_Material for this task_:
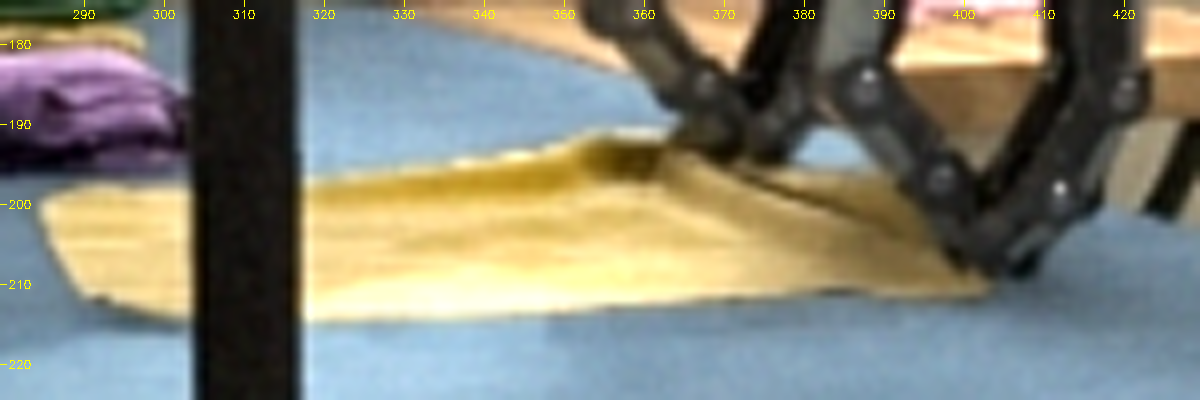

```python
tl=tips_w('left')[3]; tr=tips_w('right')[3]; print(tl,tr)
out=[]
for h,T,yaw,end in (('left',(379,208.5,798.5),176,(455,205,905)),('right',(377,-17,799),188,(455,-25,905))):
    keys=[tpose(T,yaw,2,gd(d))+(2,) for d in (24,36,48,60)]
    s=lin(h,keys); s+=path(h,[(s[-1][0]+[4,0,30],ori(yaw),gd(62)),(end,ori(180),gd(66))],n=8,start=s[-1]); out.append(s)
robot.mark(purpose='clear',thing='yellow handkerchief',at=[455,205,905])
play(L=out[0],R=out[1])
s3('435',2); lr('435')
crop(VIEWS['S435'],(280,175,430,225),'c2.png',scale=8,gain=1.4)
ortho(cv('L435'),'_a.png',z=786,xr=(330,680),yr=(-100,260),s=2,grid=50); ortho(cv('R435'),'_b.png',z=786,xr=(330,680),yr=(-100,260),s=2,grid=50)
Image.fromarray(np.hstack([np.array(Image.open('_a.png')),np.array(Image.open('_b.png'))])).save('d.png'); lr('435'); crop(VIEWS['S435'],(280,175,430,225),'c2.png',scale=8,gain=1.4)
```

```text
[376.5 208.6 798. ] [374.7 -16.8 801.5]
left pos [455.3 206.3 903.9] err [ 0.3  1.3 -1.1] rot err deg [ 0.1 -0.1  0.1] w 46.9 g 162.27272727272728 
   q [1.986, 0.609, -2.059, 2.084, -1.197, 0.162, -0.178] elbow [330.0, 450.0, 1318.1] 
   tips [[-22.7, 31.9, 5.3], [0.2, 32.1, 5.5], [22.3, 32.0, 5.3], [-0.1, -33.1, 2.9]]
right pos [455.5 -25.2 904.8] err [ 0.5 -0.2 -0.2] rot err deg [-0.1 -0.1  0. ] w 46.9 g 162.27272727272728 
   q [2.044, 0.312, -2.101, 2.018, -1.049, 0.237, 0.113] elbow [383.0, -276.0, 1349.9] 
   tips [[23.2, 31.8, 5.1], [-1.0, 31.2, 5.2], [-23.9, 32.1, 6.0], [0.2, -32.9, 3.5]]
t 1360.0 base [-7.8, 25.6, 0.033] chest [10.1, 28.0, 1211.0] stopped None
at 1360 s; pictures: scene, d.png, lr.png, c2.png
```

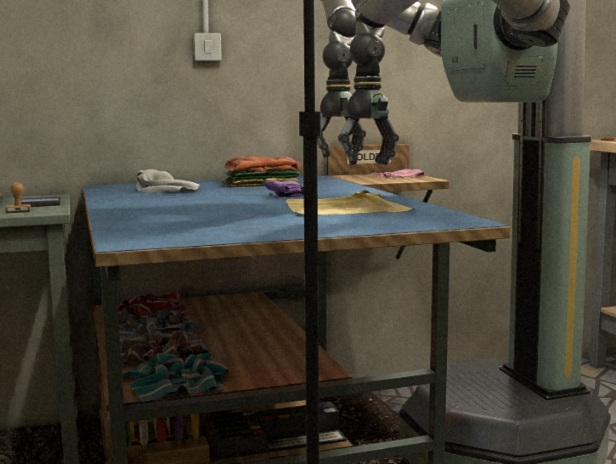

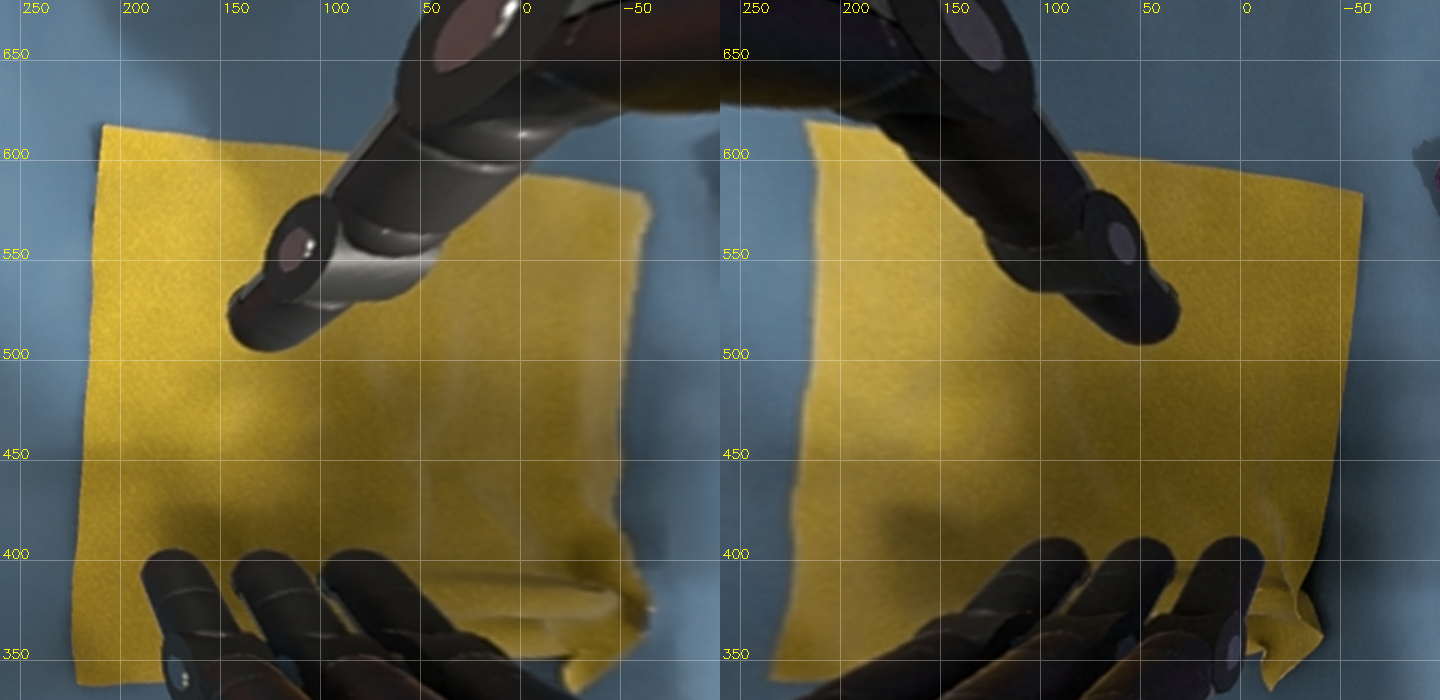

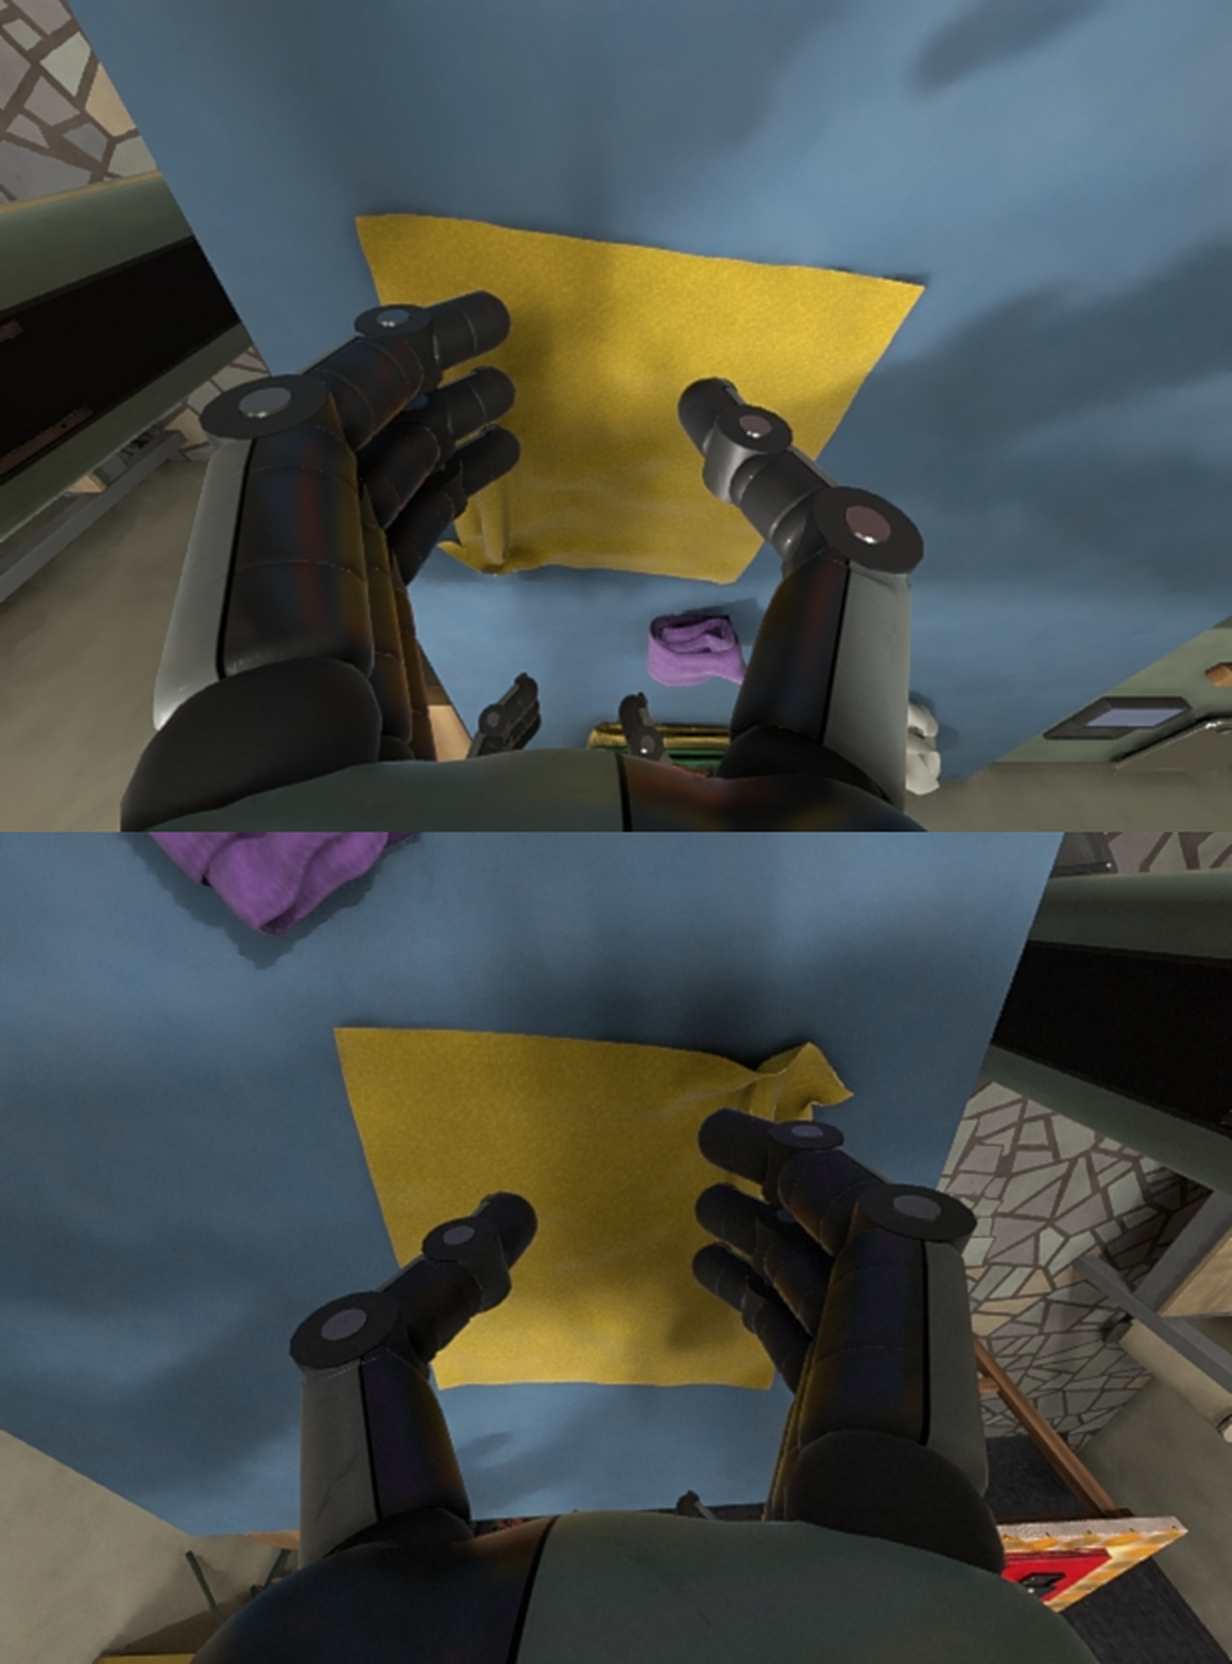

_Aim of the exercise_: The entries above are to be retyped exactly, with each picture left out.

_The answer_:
```python
tl=tips_w('left')[3]; tr=tips_w('right')[3]; print(tl,tr)
out=[]
for h,T,yaw,end in (('left',(379,208.5,798.5),176,(455,205,905)),('right',(377,-17,799),188,(455,-25,905))):
    keys=[tpose(T,yaw,2,gd(d))+(2,) for d in (24,36,48,60)]
    s=lin(h,keys); s+=path(h,[(s[-1][0]+[4,0,30],ori(yaw),gd(62)),(end,ori(180),gd(66))],n=8,start=s[-1]); out.append(s)
robot.mark(purpose='clear',thing='yellow handkerchief',at=[455,205,905])
play(L=out[0],R=out[1])
s3('435',2); lr('435')
crop(VIEWS['S435'],(280,175,430,225),'c2.png',scale=8,gain=1.4)
ortho(cv('L435'),'_a.png',z=786,xr=(330,680),yr=(-100,260),s=2,grid=50); ortho(cv('R435'),'_b.png',z=786,xr=(330,680),yr=(-100,260),s=2,grid=50)
Image.fromarray(np.hstack([np.array(Image.open('_a.png')),np.array(Image.open('_b.png'))])).save('d.png'); lr('435'); crop(VIEWS['S435'],(280,175,430,225),'c2.png',scale=8,gain=1.4)
```

```text
[376.5 208.6 798. ] [374.7 -16.8 801.5]
left pos [455.3 206.3 903.9] err [ 0.3  1.3 -1.1] rot err deg [ 0.1 -0.1  0.1] w 46.9 g 162.27272727272728 
   q [1.986, 0.609, -2.059, 2.084, -1.197, 0.162, -0.178] elbow [330.0, 450.0, 1318.1] 
   tips [[-22.7, 31.9, 5.3], [0.2, 32.1, 5.5], [22.3, 32.0, 5.3], [-0.1, -33.1, 2.9]]
right pos [455.5 -25.2 904.8] err [ 0.5 -0.2 -0.2] rot err deg [-0.1 -0.1  0. ] w 46.9 g 162.27272727272728 
   q [2.044, 0.312, -2.101, 2.018, -1.049, 0.237, 0.113] elbow [383.0, -276.0, 1349.9] 
   tips [[23.2, 31.8, 5.1], [-1.0, 31.2, 5.2], [-23.9, 32.1, 6.0], [0.2, -32.9, 3.5]]
t 1360.0 base [-7.8, 25.6, 0.033] chest [10.1, 28.0, 1211.0] stopped None
at 1360 s; pictures: scene, d.png, lr.png, c2.png
```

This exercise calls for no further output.